I am the author of Theatre & Everyday Life: An Ethics of Performance (Routledge: 1993/1995) and Theatre, Intimacy & Engagement: The Last Human Venue (Palgrave: 2008/2009). In 2013 Bloomsbury published my collection of essays: Theatre in the Expanded Field: Seven Approaches to Performance (2013). I am the editor of The Fact of Blackness (Bay Press: 1996) and Architecturally Speaking (Routledge: 2000). As a founding Consultant Editor 
of Performance ResearchI have edited two issues of the 
journal “On Animals” (2000) and “On Civility” (2004).

Work over the last decade includes a concentration on the relations between Performance and Law with my book, Theatre & Law, published in 2016. I have been building an interdisciplinary project from within the Performance Foundation, Performance Law, which as the title suggests is dedicated to exploring with artists, activists and advocates relations between cultural practices and law.  We have three areas of concentration for our work: Arbitration, Restitution and Compensation.

During this period I began to attend regular hearings at the Royal Courts of Justice on Strand.
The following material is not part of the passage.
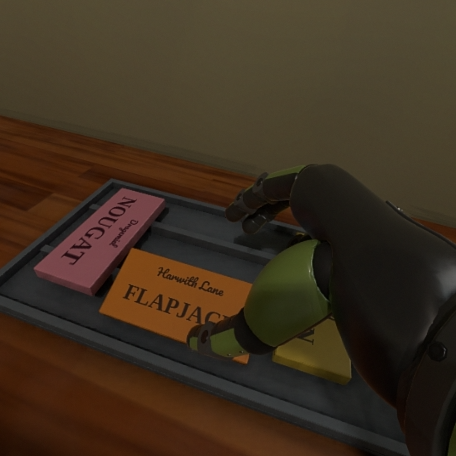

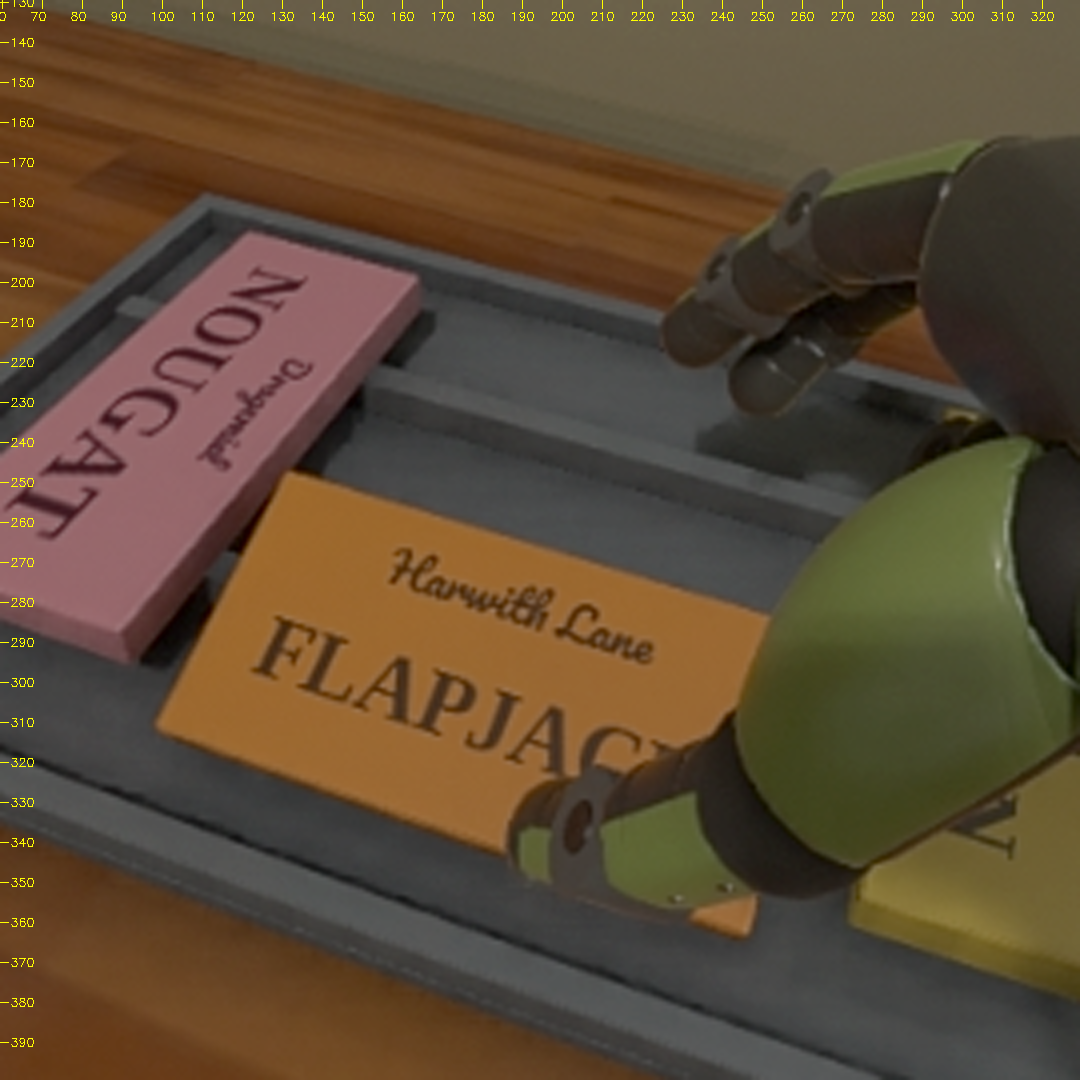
From this first hand experience of witnessing what Colina Dayan refers to as ‘sinkholes of the law’ I have assembled material histories of contemporary legal cases that evidence what I call ‘Cultural Cruelty’. Here legal process falters at the interface between the limits of jurisprudence when settling cases concerning suffering, loss and damages. In 2020 I published The Dark Theatre: A Book About Loss with Routledge, returning to the four-decade interregnum of communities of expulsion at the behest of capital in London’s Docklands, and the consequent ‘claims’ which are interrupted by the lack of an agreed-upon discursive grid for compensation.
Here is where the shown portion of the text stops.